Actually I think I’m coming back round to my first thought, that it would be best to tell the story of the dollar store then show the first slide – “look what they did!”. That picture of the white rain bottles is the real hook here. That’s when it gets awesomely cool.
Mr Macx
December 10, 2010 - 1:56 pm -I know I jumped into this conversation late, but I think there’s a really important distinction to be made here.
I don’t see that “validated” means one student feels exactly the same about their contribution as another. Frankly, while all contributions have value, this isn’t the same as all contributions being equal.
PAUL
January 7, 2011 - 5:11 pm -Just saw this article today!
http://finance.yahoo.com/family-home/article/111735/more-and-more-products-lose-weight
Lobsang Rampa
June 30, 2012 - 12:19 pm -Don’t forget my absolute favorite: Propane Gas!
Most consumer propane tanks in the US are 20lbs tanks.

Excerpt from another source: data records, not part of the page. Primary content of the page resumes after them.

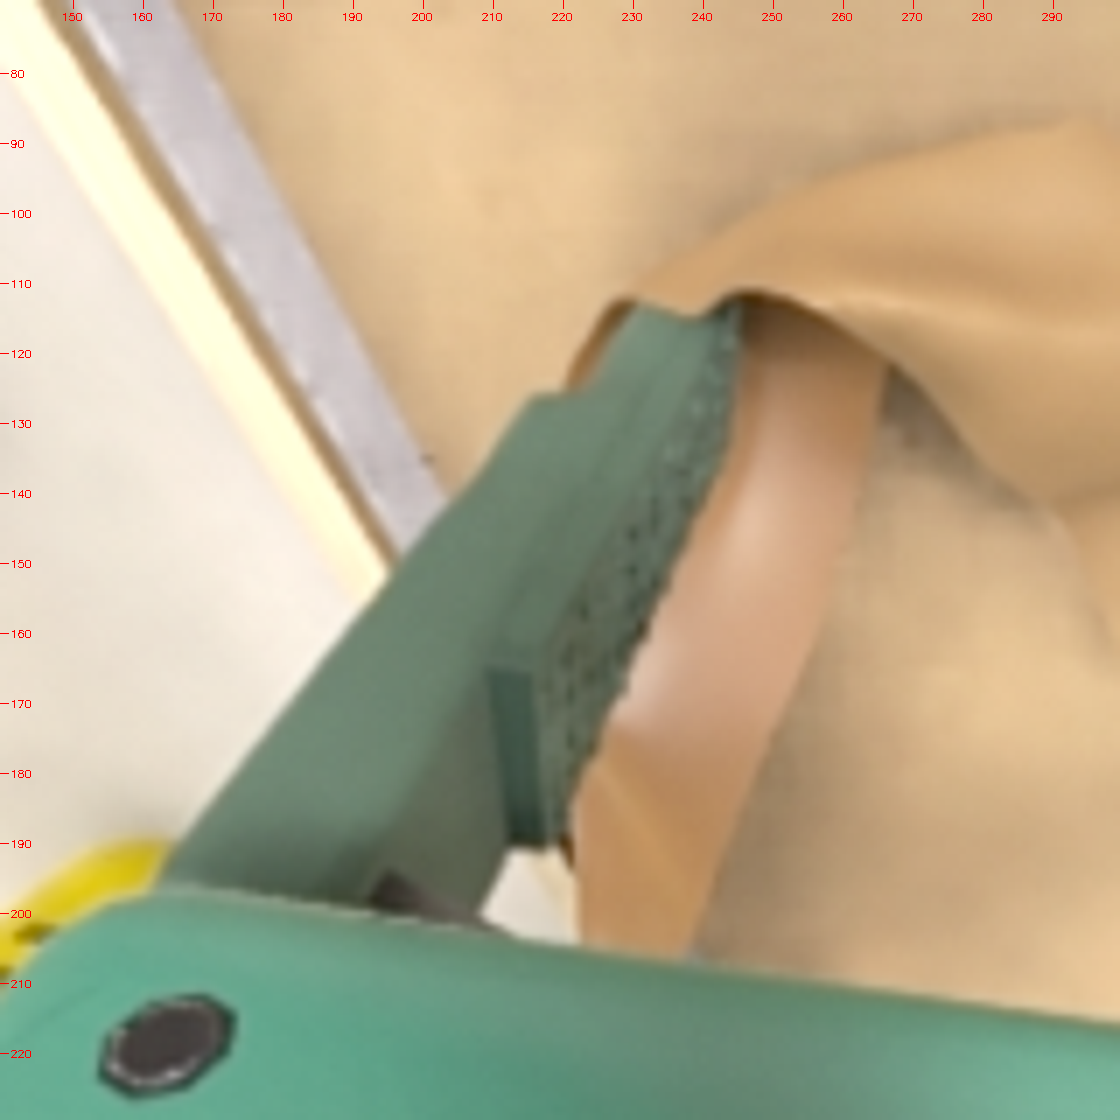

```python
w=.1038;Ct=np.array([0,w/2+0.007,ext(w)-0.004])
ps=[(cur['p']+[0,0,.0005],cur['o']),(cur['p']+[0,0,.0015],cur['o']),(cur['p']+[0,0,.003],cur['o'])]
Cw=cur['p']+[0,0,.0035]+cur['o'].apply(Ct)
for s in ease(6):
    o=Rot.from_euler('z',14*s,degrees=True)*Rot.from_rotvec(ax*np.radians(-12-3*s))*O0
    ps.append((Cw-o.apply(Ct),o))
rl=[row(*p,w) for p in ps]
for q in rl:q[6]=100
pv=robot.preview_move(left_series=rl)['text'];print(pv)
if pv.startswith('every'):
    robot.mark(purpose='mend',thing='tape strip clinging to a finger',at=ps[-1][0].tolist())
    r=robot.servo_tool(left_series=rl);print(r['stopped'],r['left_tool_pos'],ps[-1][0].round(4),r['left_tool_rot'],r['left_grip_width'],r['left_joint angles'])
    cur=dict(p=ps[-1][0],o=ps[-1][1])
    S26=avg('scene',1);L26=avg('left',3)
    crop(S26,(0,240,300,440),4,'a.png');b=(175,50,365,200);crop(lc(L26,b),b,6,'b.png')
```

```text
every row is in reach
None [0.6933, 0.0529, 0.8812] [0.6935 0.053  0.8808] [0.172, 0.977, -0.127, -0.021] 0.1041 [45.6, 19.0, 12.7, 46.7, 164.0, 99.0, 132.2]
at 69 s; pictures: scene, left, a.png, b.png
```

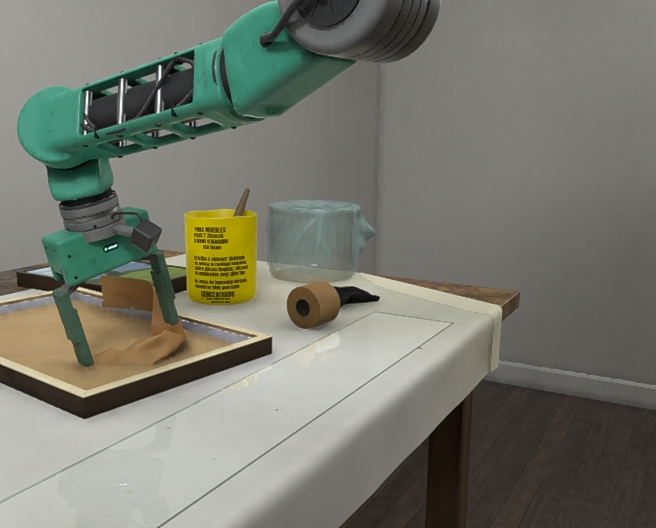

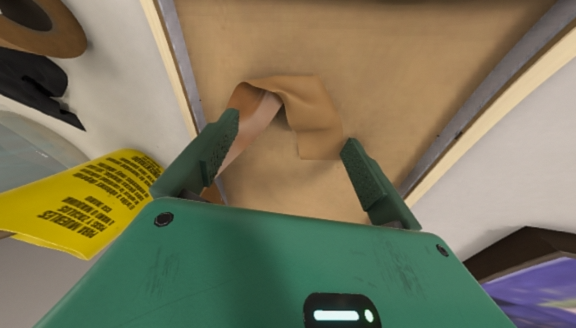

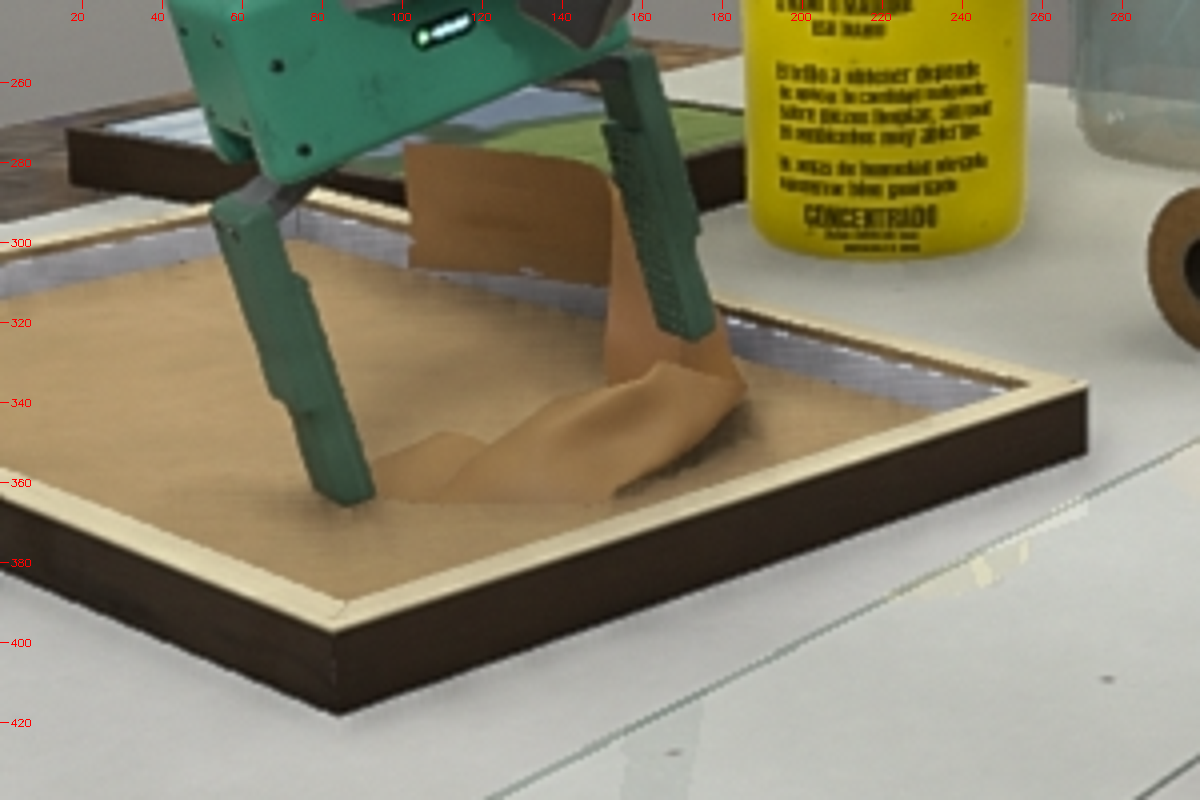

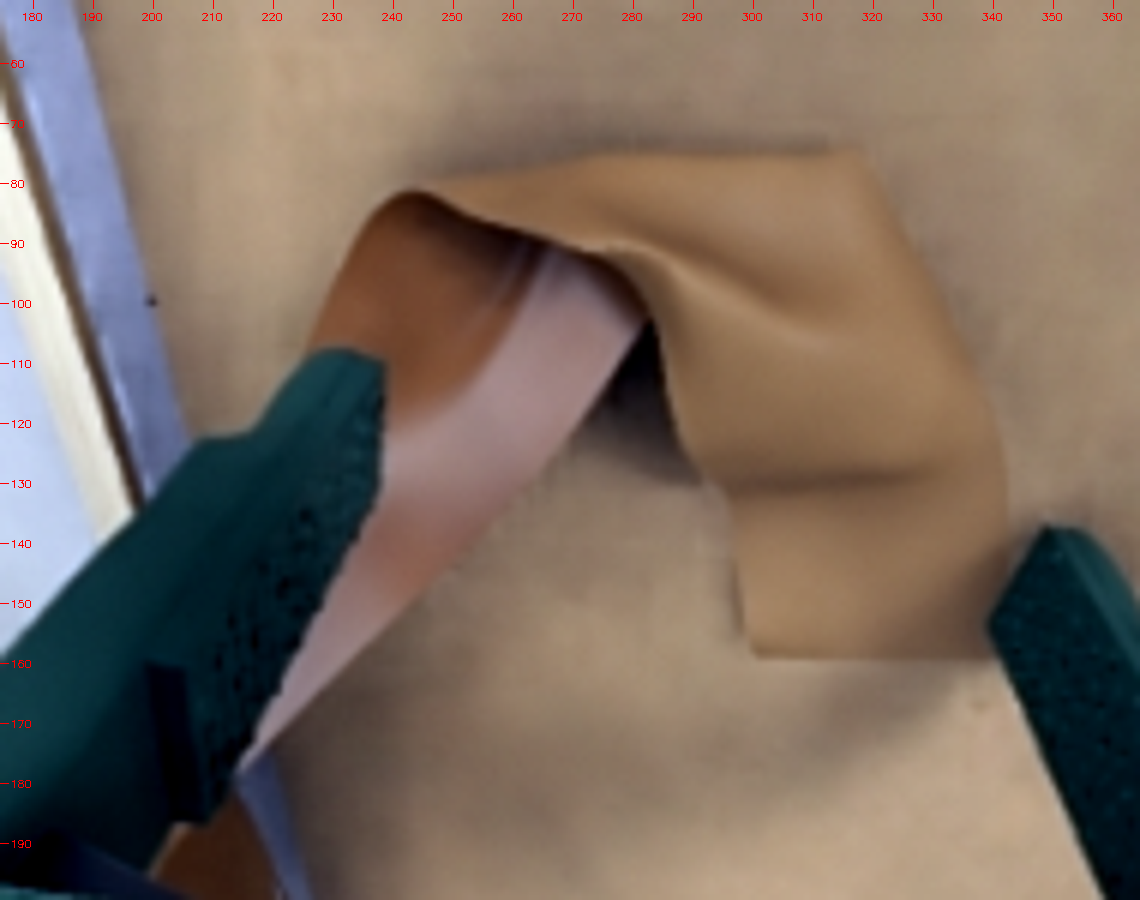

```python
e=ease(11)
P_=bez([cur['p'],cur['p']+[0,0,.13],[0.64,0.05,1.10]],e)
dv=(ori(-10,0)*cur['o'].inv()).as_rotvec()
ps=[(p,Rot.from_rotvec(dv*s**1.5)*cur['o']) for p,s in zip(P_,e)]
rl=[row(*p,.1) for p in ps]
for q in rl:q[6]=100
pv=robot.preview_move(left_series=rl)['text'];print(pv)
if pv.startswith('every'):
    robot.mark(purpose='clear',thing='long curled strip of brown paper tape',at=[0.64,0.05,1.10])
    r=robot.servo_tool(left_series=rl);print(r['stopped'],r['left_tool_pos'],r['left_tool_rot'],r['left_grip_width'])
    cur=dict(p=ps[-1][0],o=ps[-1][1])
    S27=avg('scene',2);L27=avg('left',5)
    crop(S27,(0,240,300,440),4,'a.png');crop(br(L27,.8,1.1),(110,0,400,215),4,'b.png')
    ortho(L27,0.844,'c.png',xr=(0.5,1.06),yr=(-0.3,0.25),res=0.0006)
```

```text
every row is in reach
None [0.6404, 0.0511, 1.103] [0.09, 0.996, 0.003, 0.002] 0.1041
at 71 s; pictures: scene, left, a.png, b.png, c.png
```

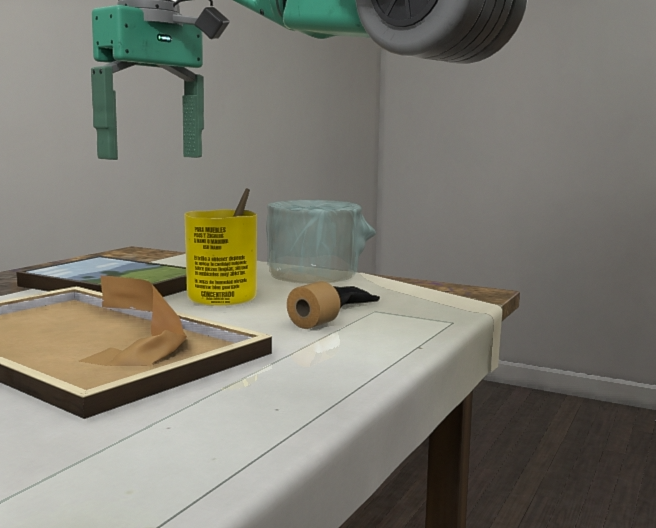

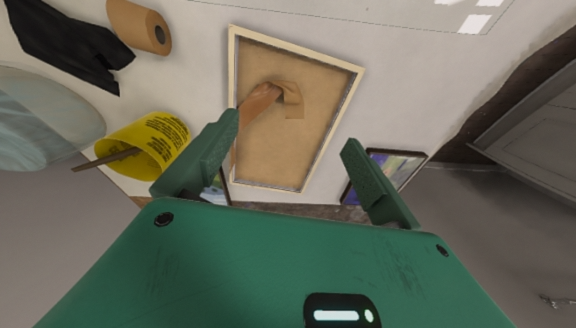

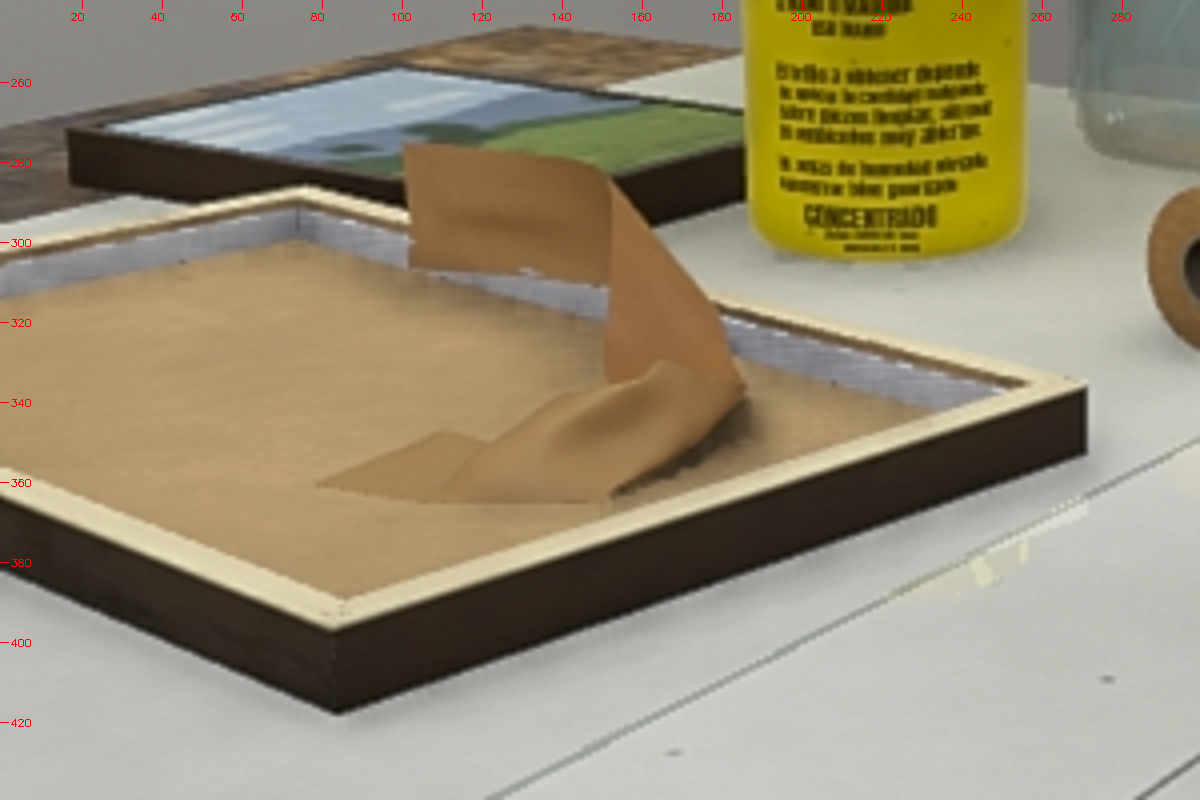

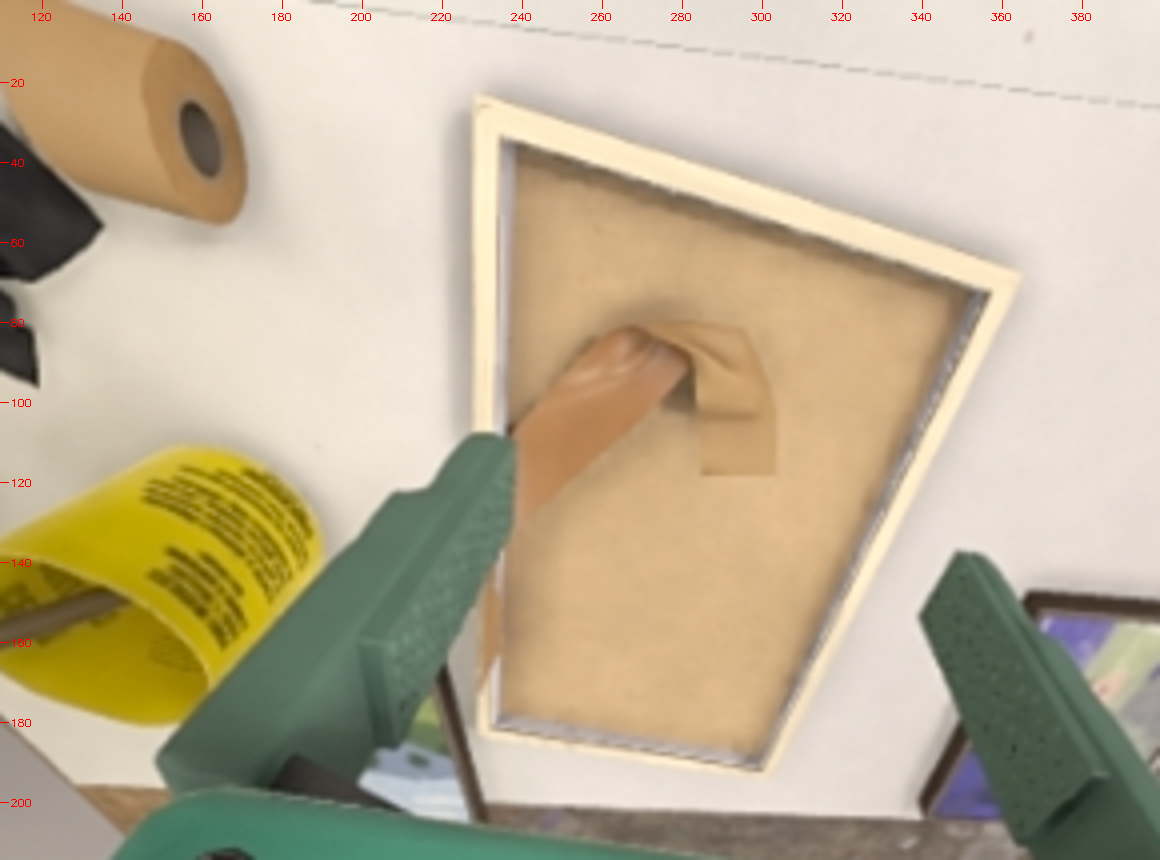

It is safe to fill those up to 20lbs (they in fact take a bit more). “Swap your tank” companies like AmeriGas and others fill it to 15lbs, citing “safety concerns”. It’s like “Hey, yeah, we completely ignore the fact that these containers can be filled up to 20lbs, and we fill them to 15lbs, but charge you a full 20lbs, but hey, we’re concerned about your safety…”
Yeah, right…
Always fill in your tanks at metered stations.